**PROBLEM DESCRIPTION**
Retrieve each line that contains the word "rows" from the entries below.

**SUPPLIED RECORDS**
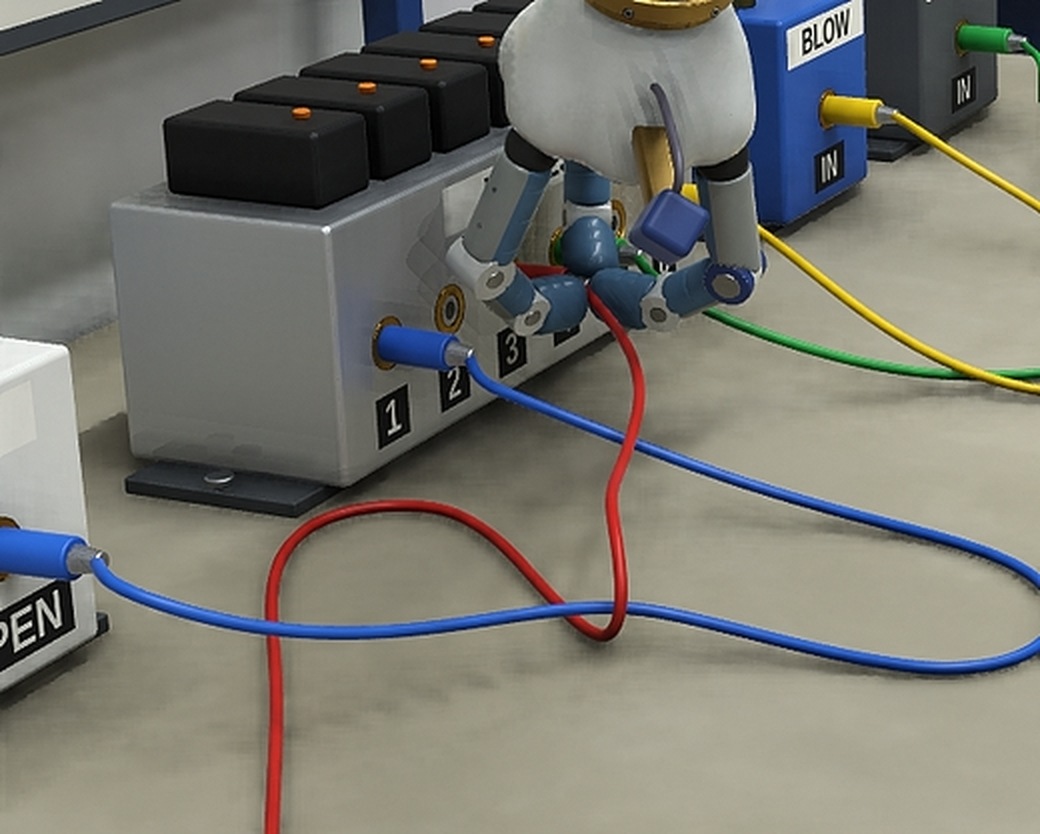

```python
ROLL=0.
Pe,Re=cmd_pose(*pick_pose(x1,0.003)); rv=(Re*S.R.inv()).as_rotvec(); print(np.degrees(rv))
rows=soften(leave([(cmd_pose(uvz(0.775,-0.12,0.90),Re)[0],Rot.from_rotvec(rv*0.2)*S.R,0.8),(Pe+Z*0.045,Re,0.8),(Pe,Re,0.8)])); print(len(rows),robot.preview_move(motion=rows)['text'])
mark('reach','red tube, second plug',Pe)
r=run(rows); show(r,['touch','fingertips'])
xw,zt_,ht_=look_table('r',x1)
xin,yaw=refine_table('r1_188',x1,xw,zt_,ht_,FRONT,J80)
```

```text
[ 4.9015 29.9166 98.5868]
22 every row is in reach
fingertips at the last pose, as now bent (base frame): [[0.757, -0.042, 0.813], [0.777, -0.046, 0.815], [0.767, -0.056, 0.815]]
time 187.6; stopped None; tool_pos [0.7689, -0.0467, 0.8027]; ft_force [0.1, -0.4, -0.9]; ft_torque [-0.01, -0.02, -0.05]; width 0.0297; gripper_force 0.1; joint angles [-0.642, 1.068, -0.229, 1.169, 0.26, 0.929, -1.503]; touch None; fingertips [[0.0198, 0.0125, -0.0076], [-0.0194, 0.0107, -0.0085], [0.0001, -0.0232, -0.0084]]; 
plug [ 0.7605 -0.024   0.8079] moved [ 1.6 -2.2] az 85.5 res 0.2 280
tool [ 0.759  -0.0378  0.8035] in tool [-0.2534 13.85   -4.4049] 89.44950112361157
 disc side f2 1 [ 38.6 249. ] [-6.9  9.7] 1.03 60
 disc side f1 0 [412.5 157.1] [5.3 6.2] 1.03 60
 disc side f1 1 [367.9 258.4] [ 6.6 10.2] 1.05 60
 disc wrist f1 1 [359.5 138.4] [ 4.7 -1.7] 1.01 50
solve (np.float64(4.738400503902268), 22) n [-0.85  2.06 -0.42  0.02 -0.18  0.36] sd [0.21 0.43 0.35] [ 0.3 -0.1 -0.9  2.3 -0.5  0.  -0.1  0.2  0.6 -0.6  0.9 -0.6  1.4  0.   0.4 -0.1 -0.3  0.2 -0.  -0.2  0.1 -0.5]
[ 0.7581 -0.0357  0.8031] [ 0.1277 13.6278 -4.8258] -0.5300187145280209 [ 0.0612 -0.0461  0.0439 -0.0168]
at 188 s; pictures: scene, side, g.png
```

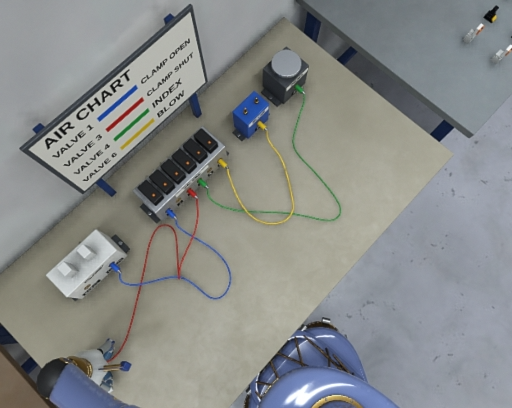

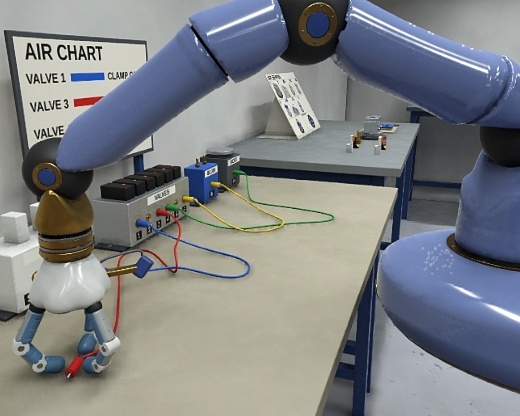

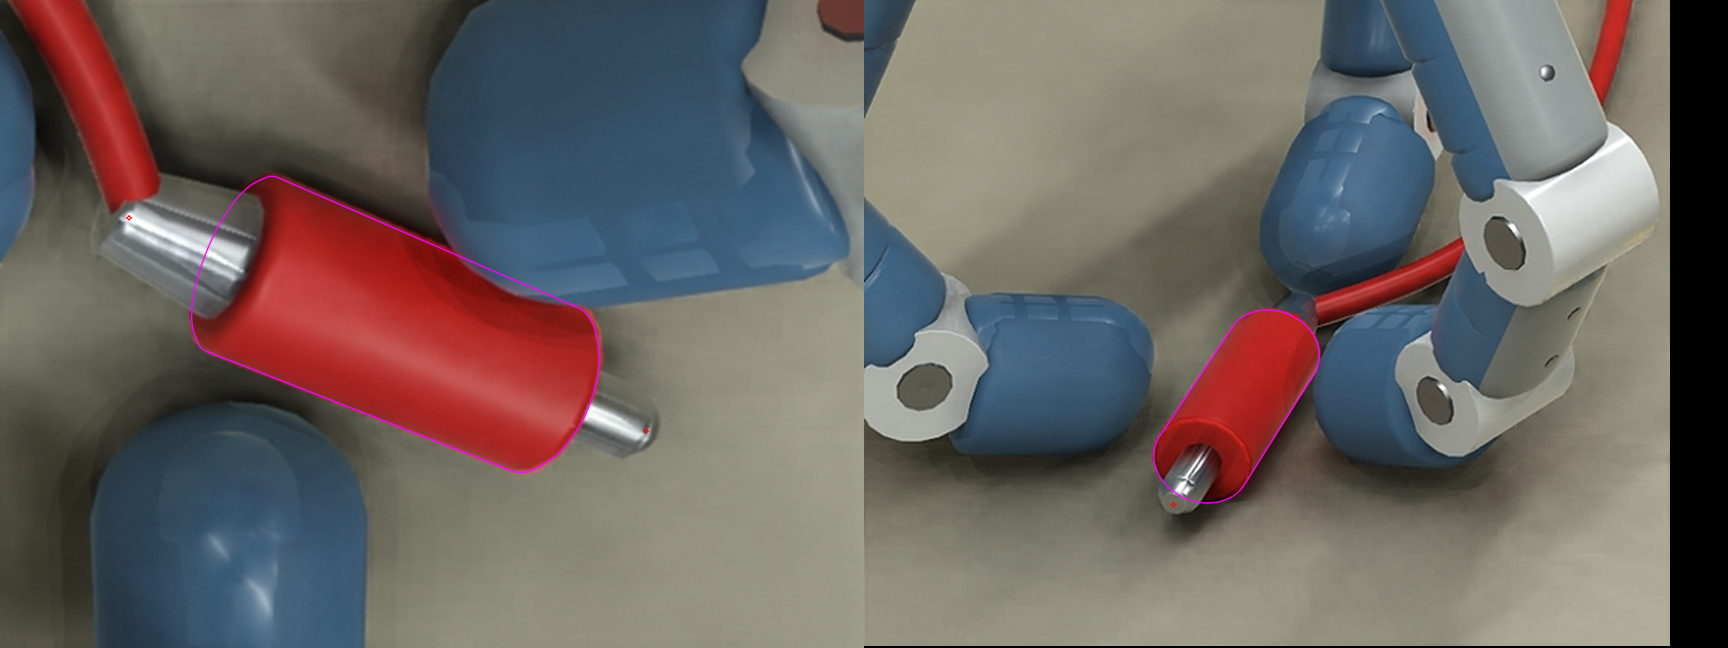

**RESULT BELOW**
rows=soften(leave([(cmd_pose(uvz(0.775,-0.12,0.90),Re)[0],Rot.from_rotvec(rv*0.2)*S.R,0.8),(Pe+Z*0.045,Re,0.8),(Pe,Re,0.8)])); print(len(rows),robot.preview_move(motion=rows)['text'])
r=run(rows); show(r,['touch','fingertips'])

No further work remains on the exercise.